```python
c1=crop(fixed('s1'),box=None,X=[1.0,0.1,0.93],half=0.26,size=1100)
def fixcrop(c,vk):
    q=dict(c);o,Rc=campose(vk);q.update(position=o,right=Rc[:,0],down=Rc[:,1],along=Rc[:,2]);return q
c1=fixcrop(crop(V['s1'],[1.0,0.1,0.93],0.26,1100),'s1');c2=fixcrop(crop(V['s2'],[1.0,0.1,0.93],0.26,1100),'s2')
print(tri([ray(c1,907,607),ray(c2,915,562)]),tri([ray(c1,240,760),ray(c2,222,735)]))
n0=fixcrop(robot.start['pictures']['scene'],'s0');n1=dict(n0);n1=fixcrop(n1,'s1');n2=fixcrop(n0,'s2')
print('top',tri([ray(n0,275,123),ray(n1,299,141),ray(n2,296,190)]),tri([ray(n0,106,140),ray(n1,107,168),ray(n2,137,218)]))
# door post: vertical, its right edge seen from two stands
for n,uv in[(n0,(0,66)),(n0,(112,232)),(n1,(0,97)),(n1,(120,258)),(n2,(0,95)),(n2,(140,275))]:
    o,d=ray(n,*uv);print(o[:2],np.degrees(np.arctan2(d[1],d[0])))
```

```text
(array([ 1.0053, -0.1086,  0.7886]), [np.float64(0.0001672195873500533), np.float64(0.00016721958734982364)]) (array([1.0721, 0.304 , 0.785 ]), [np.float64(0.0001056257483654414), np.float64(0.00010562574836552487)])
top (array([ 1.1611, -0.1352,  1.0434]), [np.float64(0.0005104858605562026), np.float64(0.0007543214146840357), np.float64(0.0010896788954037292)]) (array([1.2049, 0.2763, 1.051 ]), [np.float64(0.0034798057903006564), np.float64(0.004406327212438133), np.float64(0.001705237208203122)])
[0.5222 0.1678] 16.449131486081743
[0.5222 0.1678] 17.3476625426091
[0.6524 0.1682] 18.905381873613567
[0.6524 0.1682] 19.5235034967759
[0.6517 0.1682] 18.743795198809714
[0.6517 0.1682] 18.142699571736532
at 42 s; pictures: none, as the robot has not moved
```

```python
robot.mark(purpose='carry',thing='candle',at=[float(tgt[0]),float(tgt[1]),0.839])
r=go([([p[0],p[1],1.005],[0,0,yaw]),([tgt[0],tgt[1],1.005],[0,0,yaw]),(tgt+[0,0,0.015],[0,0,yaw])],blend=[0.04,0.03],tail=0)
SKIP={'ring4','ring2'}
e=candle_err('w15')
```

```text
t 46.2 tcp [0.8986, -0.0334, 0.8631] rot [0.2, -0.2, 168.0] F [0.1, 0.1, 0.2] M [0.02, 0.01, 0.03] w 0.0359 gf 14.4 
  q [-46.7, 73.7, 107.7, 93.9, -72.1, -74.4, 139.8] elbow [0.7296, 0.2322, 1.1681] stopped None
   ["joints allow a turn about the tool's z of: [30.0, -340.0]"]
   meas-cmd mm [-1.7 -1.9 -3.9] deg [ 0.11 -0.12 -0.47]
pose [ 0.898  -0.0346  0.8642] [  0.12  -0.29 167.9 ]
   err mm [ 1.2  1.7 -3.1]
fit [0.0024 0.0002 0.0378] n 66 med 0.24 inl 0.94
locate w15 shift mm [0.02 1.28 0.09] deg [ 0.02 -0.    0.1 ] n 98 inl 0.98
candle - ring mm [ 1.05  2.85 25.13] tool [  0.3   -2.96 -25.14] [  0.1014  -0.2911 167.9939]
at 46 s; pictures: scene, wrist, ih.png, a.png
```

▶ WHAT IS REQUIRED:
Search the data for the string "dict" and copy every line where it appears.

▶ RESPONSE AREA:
    q=dict(c);o,Rc=campose(vk);q.update(position=o,right=Rc[:,0],down=Rc[:,1],along=Rc[:,2]);return q
n0=fixcrop(robot.start['pictures']['scene'],'s0');n1=dict(n0);n1=fixcrop(n1,'s1');n2=fixcrop(n0,'s2')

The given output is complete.